Alors, comme l’humain semble plus attaché au pouvoir du mal et de sa violence, le texte nous dit que Dieu répond d’une manière que nous pouvons comprendre : « Le roi se mit en colère, il envoya ses troupes, fit périr les meurtriers et incendia leur ville ». Personnellement, je ne crois pas que Dieu agit ainsi, je crois plutôt qu’Il nous laisse un instant à nous-mêmes, et, en peu de temps, nous partageons rapidement entre nous toutes nos violences. Un humain sans Dieu, laissé à son mal intérieur, ne peut que se détruire, détruire les autres et le monde.

Malgré notre violence envers Lui, Dieu ne désespère pas et continue à nous proposer son Amour. Son geste me semble très convaincant.
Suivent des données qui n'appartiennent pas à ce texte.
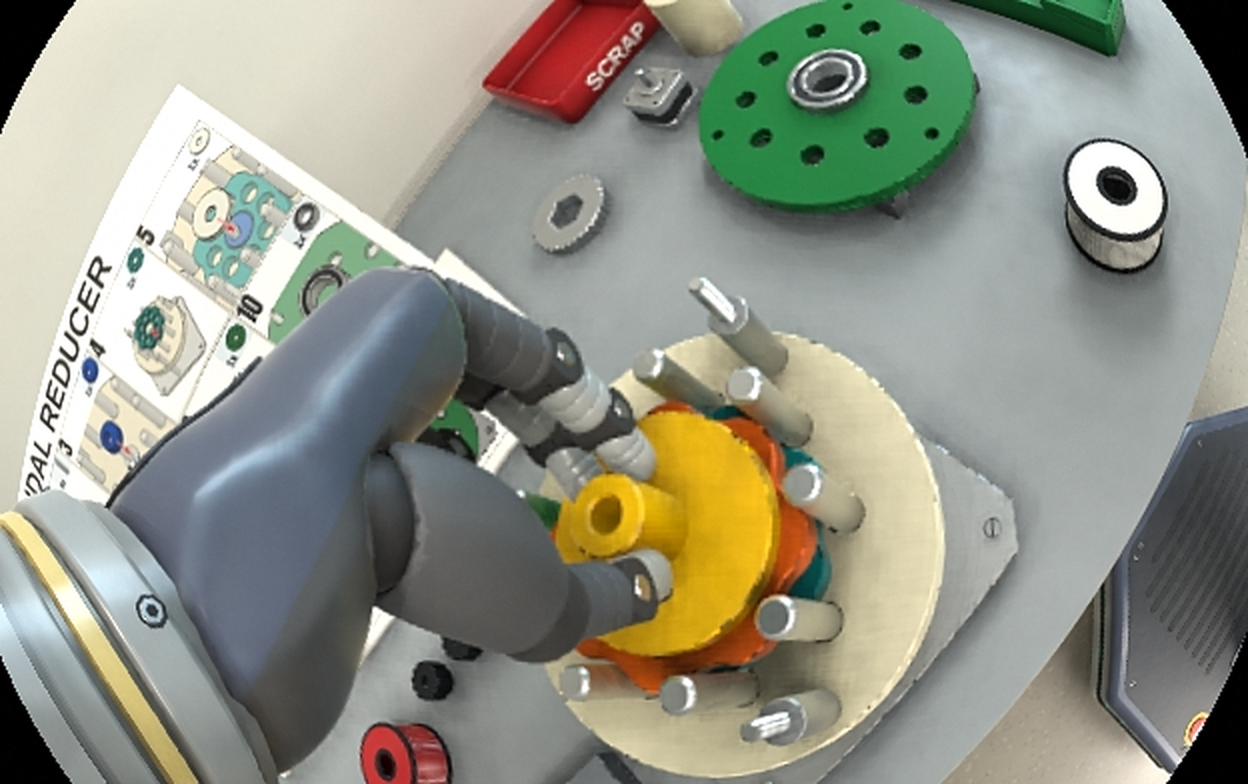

Pour nous indignes, il dit à ses serviteurs : « tous ceux que vous trouverez, invitez-les à la noce (…) les mauvais comme les bons ». Il ne fait donc exception de personne et ne s’attarde pas à notre méchanceté, si bien que « la salle de noce fut remplie de convives ». La seule condition qui demeure est qu’Il nous faut revêtir le Christ (Rm 13, 14), car ne peut entrer dans la noce que celui ou celle qui devient fils ou fille dans le Fils, se revêtant ainsi de son incorruptibilité et de son immortalité (1 Cor 15, 53).
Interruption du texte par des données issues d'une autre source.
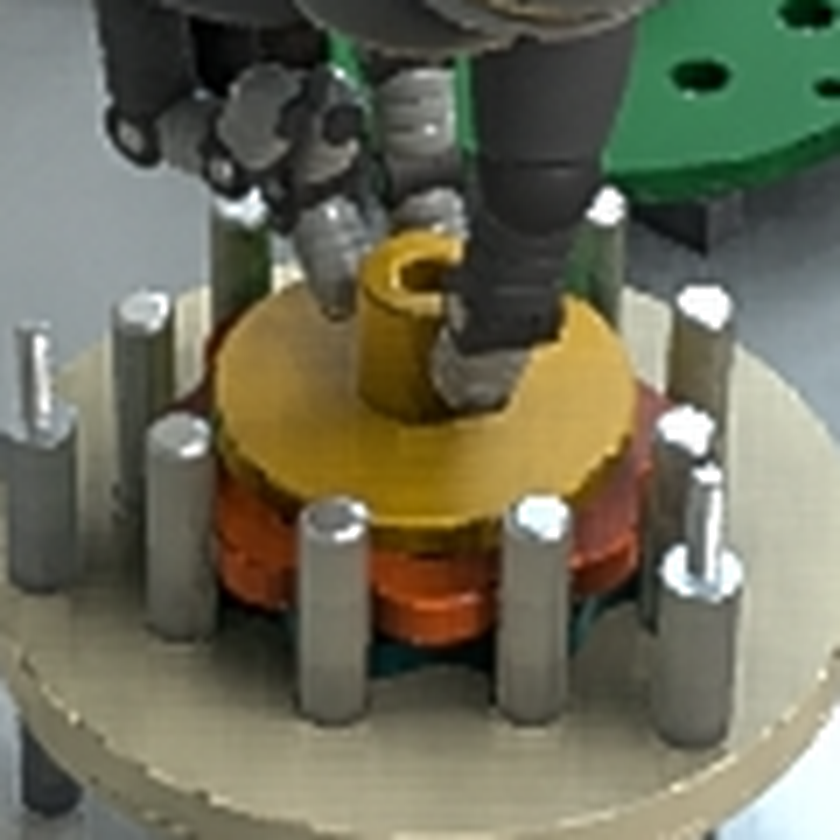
Sans cette union au Fils, et donc sans cette union à Dieu, l’humain, comptant que sur lui-même, se retrouvera « pieds et poings liés, dans les ténèbres du dehors ; là, il y aura des pleurs et des grincements de dents ».  Refuser Dieu, c’est refuser la Source de toute V(v)ie, c’est refuser notre vie, c’est refuser notre humanité. Comme des fous, nous nous enchaînons alors dans les ténèbres de la mort, se nourrissant ainsi un peu plus de nos violences. Puissions-nous un jour comprendre que notre existence peut basculer en un instant en Vie si nous acceptons l’invitation à la Noce.

Stéfan Thériault (stheriault@lepelerin.org)

(1) Œuvre complètes, Desclée de Brouwer, Paris, 1958, p. 733.